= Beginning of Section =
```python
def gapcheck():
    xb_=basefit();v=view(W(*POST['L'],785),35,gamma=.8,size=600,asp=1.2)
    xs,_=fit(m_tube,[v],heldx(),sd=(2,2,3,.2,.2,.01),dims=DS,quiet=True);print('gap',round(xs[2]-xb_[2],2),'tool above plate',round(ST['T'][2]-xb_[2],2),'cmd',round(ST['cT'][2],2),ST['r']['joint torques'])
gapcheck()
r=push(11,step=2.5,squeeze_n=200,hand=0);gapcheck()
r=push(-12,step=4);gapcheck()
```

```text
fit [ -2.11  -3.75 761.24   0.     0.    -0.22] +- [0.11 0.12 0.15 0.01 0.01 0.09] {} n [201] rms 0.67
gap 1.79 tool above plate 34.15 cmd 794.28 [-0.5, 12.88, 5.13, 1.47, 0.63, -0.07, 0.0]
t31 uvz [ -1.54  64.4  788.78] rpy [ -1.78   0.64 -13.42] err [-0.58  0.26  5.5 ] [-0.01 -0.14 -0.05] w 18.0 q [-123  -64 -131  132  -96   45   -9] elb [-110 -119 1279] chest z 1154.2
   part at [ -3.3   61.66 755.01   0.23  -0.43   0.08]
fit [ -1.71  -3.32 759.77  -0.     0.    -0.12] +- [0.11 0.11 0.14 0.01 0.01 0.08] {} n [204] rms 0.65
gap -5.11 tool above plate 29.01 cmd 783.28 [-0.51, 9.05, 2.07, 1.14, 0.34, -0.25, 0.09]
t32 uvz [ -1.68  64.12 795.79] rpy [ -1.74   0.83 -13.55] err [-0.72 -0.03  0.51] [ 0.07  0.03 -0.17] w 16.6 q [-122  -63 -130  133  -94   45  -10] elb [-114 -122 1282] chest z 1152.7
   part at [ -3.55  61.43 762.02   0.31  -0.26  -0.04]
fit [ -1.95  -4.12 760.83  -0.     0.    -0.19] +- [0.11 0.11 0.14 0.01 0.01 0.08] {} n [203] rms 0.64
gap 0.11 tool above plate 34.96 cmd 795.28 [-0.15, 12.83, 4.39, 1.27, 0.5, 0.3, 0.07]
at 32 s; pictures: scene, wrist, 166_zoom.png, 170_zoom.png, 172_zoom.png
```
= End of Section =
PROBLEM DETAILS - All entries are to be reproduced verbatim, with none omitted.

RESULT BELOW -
```python
def gapcheck():
    xb_=basefit();v=view(W(*POST['L'],785),35,gamma=.8,size=600,asp=1.2)
    xs,_=fit(m_tube,[v],heldx(),sd=(2,2,3,.2,.2,.01),dims=DS,quiet=True);print('gap',round(xs[2]-xb_[2],2),'tool above plate',round(ST['T'][2]-xb_[2],2),'cmd',round(ST['cT'][2],2),ST['r']['joint torques'])
gapcheck()
r=push(11,step=2.5,squeeze_n=200,hand=0);gapcheck()
r=push(-12,step=4);gapcheck()
```

```text
fit [ -2.11  -3.75 761.24   0.     0.    -0.22] +- [0.11 0.12 0.15 0.01 0.01 0.09] {} n [201] rms 0.67
gap 1.79 tool above plate 34.15 cmd 794.28 [-0.5, 12.88, 5.13, 1.47, 0.63, -0.07, 0.0]
t31 uvz [ -1.54  64.4  788.78] rpy [ -1.78   0.64 -13.42] err [-0.58  0.26  5.5 ] [-0.01 -0.14 -0.05] w 18.0 q [-123  -64 -131  132  -96   45   -9] elb [-110 -119 1279] chest z 1154.2
   part at [ -3.3   61.66 755.01   0.23  -0.43   0.08]
fit [ -1.71  -3.32 759.77  -0.     0.    -0.12] +- [0.11 0.11 0.14 0.01 0.01 0.08] {} n [204] rms 0.65
gap -5.11 tool above plate 29.01 cmd 783.28 [-0.51, 9.05, 2.07, 1.14, 0.34, -0.25, 0.09]
t32 uvz [ -1.68  64.12 795.79] rpy [ -1.74   0.83 -13.55] err [-0.72 -0.03  0.51] [ 0.07  0.03 -0.17] w 16.6 q [-122  -63 -130  133  -94   45  -10] elb [-114 -122 1282] chest z 1152.7
   part at [ -3.55  61.43 762.02   0.31  -0.26  -0.04]
fit [ -1.95  -4.12 760.83  -0.     0.    -0.19] +- [0.11 0.11 0.14 0.01 0.01 0.08] {} n [203] rms 0.64
gap 0.11 tool above plate 34.96 cmd 795.28 [-0.15, 12.83, 4.39, 1.27, 0.5, 0.3, 0.07]
at 32 s; pictures: scene, wrist, 166_zoom.png, 170_zoom.png, 172_zoom.png
```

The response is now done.